Радио отвечало акустической природе довлатовского дарования. Сергей писал вслух и выпускал предложение только тогда, когда оно безупречно звучало. В этом ему помогал сам язык, который Бродский называл гуттаперчевым.
Прелесть русской речи — в ее свободе. Лишенная жесткого порядка слов, она вибрирует микроскопическими инверсиями. Так, стоя на месте, как музыка Дебюсси или пробка на волнах, язык передает не мысль, а голос.
Довлатов не меньше поэтов ценил способность звука сохранять то, что теряет письмо. Сергею всегда казалось важным не что́ было сказано, а кто́ говорил. Истину ему заменяла личность. Голос был его почерком. Поэтому, снисходительно относясь к «Свободе», Сергей заявлял, что, если б и разбогател, не оставил бы микрофона.
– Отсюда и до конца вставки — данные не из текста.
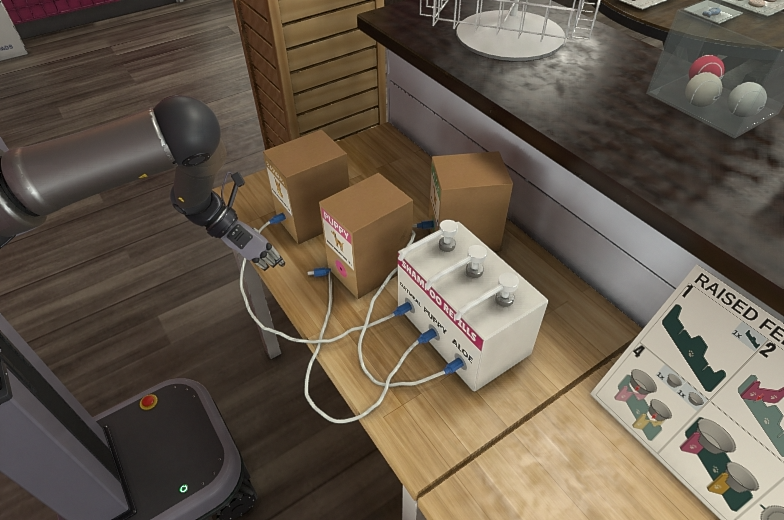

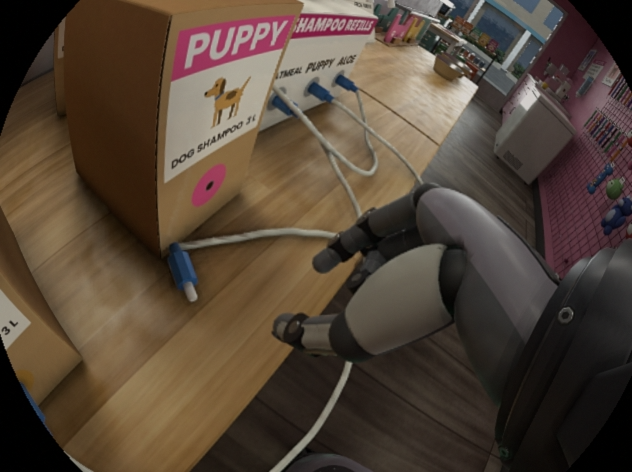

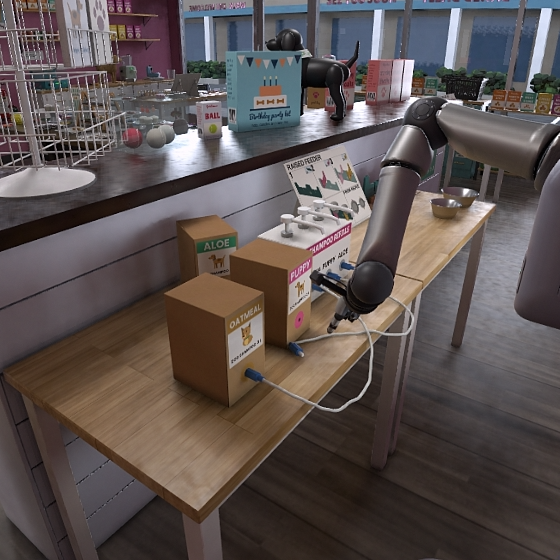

Даже от телефона его невозможно было оторвать. Впрочем, письма писать Довлатов любил еще больше.
6
Довлатовские сочинения так долго не печатали, что по способу функционирования они мало чем отличались от писем. В результате Сергей привык относиться к прозе как к частному делу, зато переписку нередко делал публичной. Письма он печатал под копирку. Копии самых важных рассылал знакомым, «чтобы имелись, — как он писал Некрасову, — уважаемые свидетели нашей переписки».
В письмах Сергея много смешного, еще больше злого и откровенного. Однако доверять им можно не больше, чем довлатовским рассказам. Для него письма играли роль подсознания, которое знает об окружающем куда меньше, чем о себе. Подсознание ведь отнюдь не правдивее сознания. Оно просто обнаруживает у вещей изнанку.